Она была уже готова, одета и умыта. Она надела новую соломенную шляпку с широкими полями, украшенную цветами и черешнями, переменила кофточку, и только поношенные туфли без каблуков не соответствовали ее наряду — те, что были на ней утром, не налезали на опухшие ноги.
Она заметила, что я ее разглядываю, и в то время, как я, ощущая в голове тяжесть, умывался, улыбнулась, поправила перед зеркалом шляпу и, стараясь поднять настроение, сказала полушутя, полуоправдываясь:
— Я чуточку принарядилась… выгляжу моложе, правда? — Оказалось, что она уже сходила к портье и узнала, где живет учитель Новак.
— Улица Лиске, семнадцать, — сказала она, когда мы выходили из номера. — Но сейчас еще рано… Всего три часа.

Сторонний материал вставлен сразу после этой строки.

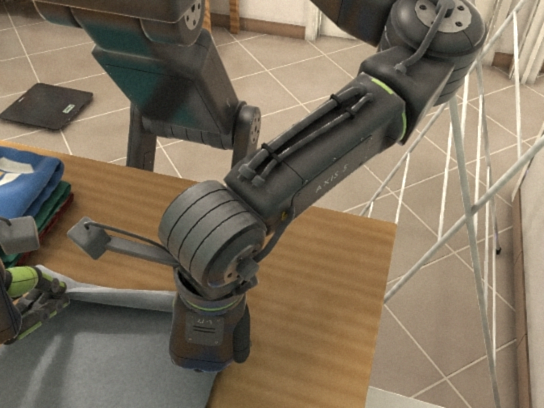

Он, наверное, отдыхает после обеда. Мы можем пока погулять и осмотреть город — баню… старый мост… гимназию…
Мы прошли темный холл. На улице солнце ослепило нас; во мне от головной боли и тошноты снова поднялось раздражение, было неприятно, что мать так вырядилась, — особенно когда мимо проходила какая-нибудь девушка.

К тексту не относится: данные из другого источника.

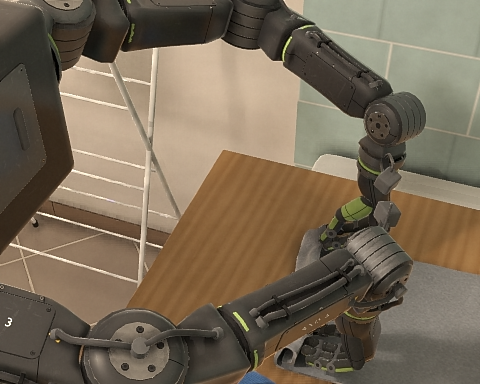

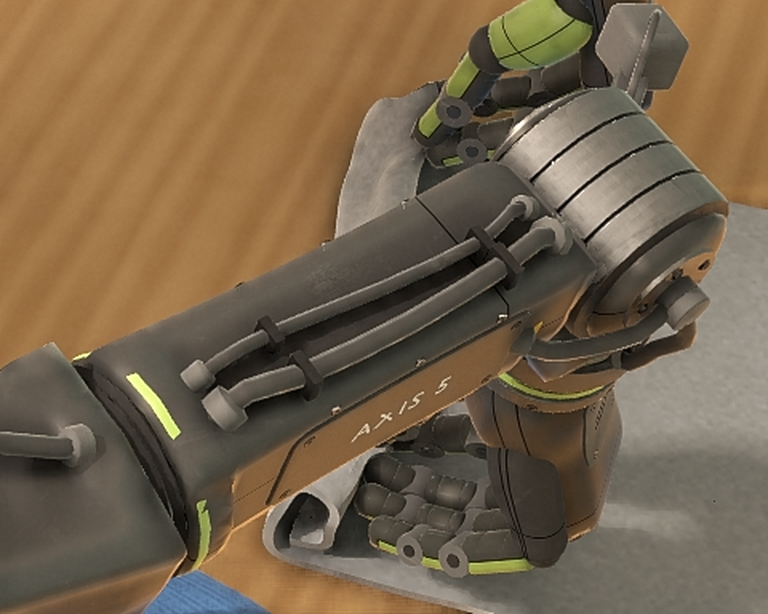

Баня, которую мы должны были посетить в жаркий день без намерения выкупаться, была, к счастью, закрыта. Мать сказала свое ставшее уже привычным:
— Жаль! — и добавила: — Тут было замечательно… приезжие приходили сюда посмотреть… Говорили, что такая баня могла бы быть и в самой Вене.
Однако на меня это обыкновенное желтое здание не произвело никакого впечатления. Я заметил матери, что она тогда была моложе и все это ей, видимо, казалось лучше, но она твердила, что я не говорил бы так, если бы видел баню внутри. Мы двинулись дальше узенькими кривыми улочками, причем мать поминутно останавливалась, читала вывески над лавками и радовалась, встретив знакомую фамилию. Она во что бы то ни стало хотела купить мне мороженого, а потом, хотя денег у нас было мало, купила какие-то никчемные безделушки — на память. Так мы потихоньку, от угла до угла, от лавки к лавке, вышли к старому мосту, который знаком каждому по картинке на табачных коробках, и он, высоко изогнутый над Неретвой, показался мне меньше, чем я ожидал. Я рассеянно слушал мать и смотрел на реку, которая бежала под нами, синяя и пенящаяся.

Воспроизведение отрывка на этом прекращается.